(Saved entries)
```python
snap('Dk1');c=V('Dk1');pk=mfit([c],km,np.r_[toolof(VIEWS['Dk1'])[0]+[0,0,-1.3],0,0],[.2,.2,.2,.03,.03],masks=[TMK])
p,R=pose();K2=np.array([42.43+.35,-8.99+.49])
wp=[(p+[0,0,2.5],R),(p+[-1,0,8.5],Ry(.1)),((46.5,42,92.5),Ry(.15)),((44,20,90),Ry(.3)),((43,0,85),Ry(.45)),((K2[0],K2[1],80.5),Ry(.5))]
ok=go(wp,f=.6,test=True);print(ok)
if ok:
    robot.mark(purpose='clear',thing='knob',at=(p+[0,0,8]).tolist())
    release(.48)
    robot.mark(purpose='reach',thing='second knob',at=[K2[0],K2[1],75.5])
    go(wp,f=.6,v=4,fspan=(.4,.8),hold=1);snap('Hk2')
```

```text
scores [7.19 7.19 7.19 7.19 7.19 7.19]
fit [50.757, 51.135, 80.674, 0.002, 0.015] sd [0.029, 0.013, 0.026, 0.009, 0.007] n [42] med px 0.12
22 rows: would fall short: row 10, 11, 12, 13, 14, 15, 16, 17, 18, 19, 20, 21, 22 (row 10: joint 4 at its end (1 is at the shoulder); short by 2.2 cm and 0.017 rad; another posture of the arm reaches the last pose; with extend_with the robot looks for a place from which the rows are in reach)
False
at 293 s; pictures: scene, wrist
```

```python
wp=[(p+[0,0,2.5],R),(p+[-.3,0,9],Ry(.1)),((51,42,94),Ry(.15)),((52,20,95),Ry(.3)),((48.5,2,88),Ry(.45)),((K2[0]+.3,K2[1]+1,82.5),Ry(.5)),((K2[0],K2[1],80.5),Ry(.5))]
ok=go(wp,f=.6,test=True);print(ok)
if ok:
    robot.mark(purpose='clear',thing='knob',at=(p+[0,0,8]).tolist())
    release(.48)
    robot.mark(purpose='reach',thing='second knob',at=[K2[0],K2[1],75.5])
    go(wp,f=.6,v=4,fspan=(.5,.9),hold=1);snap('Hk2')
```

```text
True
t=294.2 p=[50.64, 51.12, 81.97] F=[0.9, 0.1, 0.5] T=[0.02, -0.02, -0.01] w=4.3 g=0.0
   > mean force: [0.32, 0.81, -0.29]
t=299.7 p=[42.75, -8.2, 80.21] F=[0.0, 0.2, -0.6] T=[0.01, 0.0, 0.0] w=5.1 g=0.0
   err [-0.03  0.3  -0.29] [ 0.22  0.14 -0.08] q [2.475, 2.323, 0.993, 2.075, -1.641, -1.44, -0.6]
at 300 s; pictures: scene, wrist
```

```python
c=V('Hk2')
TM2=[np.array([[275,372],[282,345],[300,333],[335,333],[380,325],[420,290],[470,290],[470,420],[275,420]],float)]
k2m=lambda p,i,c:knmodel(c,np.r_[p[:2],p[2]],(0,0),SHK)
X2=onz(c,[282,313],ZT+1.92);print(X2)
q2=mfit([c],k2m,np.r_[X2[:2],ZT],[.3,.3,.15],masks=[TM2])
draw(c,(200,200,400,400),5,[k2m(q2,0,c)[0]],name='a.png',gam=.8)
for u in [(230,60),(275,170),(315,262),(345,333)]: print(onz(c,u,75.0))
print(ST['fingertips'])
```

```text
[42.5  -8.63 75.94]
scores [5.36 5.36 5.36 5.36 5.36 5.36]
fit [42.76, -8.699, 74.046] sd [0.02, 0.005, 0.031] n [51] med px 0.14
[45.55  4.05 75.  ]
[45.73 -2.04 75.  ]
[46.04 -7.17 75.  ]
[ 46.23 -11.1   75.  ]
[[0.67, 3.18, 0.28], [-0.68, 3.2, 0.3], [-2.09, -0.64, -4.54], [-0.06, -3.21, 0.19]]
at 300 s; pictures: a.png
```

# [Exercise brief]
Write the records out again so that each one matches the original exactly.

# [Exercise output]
```python
snap('Dk1');c=V('Dk1');pk=mfit([c],km,np.r_[toolof(VIEWS['Dk1'])[0]+[0,0,-1.3],0,0],[.2,.2,.2,.03,.03],masks=[TMK])
p,R=pose();K2=np.array([42.43+.35,-8.99+.49])
wp=[(p+[0,0,2.5],R),(p+[-1,0,8.5],Ry(.1)),((46.5,42,92.5),Ry(.15)),((44,20,90),Ry(.3)),((43,0,85),Ry(.45)),((K2[0],K2[1],80.5),Ry(.5))]
ok=go(wp,f=.6,test=True);print(ok)
if ok:
    robot.mark(purpose='clear',thing='knob',at=(p+[0,0,8]).tolist())
    release(.48)
    robot.mark(purpose='reach',thing='second knob',at=[K2[0],K2[1],75.5])
    go(wp,f=.6,v=4,fspan=(.4,.8),hold=1);snap('Hk2')
```

```text
scores [7.19 7.19 7.19 7.19 7.19 7.19]
fit [50.757, 51.135, 80.674, 0.002, 0.015] sd [0.029, 0.013, 0.026, 0.009, 0.007] n [42] med px 0.12
22 rows: would fall short: row 10, 11, 12, 13, 14, 15, 16, 17, 18, 19, 20, 21, 22 (row 10: joint 4 at its end (1 is at the shoulder); short by 2.2 cm and 0.017 rad; another posture of the arm reaches the last pose; with extend_with the robot looks for a place from which the rows are in reach)
False
at 293 s; pictures: scene, wrist
```

```python
wp=[(p+[0,0,2.5],R),(p+[-.3,0,9],Ry(.1)),((51,42,94),Ry(.15)),((52,20,95),Ry(.3)),((48.5,2,88),Ry(.45)),((K2[0]+.3,K2[1]+1,82.5),Ry(.5)),((K2[0],K2[1],80.5),Ry(.5))]
ok=go(wp,f=.6,test=True);print(ok)
if ok:
    robot.mark(purpose='clear',thing='knob',at=(p+[0,0,8]).tolist())
    release(.48)
    robot.mark(purpose='reach',thing='second knob',at=[K2[0],K2[1],75.5])
    go(wp,f=.6,v=4,fspan=(.5,.9),hold=1);snap('Hk2')
```

```text
True
t=294.2 p=[50.64, 51.12, 81.97] F=[0.9, 0.1, 0.5] T=[0.02, -0.02, -0.01] w=4.3 g=0.0
   > mean force: [0.32, 0.81, -0.29]
t=299.7 p=[42.75, -8.2, 80.21] F=[0.0, 0.2, -0.6] T=[0.01, 0.0, 0.0] w=5.1 g=0.0
   err [-0.03  0.3  -0.29] [ 0.22  0.14 -0.08] q [2.475, 2.323, 0.993, 2.075, -1.641, -1.44, -0.6]
at 300 s; pictures: scene, wrist
```

```python
c=V('Hk2')
TM2=[np.array([[275,372],[282,345],[300,333],[335,333],[380,325],[420,290],[470,290],[470,420],[275,420]],float)]
k2m=lambda p,i,c:knmodel(c,np.r_[p[:2],p[2]],(0,0),SHK)
X2=onz(c,[282,313],ZT+1.92);print(X2)
q2=mfit([c],k2m,np.r_[X2[:2],ZT],[.3,.3,.15],masks=[TM2])
draw(c,(200,200,400,400),5,[k2m(q2,0,c)[0]],name='a.png',gam=.8)
for u in [(230,60),(275,170),(315,262),(345,333)]: print(onz(c,u,75.0))
print(ST['fingertips'])
```

```text
[42.5  -8.63 75.94]
scores [5.36 5.36 5.36 5.36 5.36 5.36]
fit [42.76, -8.699, 74.046] sd [0.02, 0.005, 0.031] n [51] med px 0.14
[45.55  4.05 75.  ]
[45.73 -2.04 75.  ]
[46.04 -7.17 75.  ]
[ 46.23 -11.1   75.  ]
[[0.67, 3.18, 0.28], [-0.68, 3.2, 0.3], [-2.09, -0.64, -4.54], [-0.06, -3.21, 0.19]]
at 300 s; pictures: a.png
```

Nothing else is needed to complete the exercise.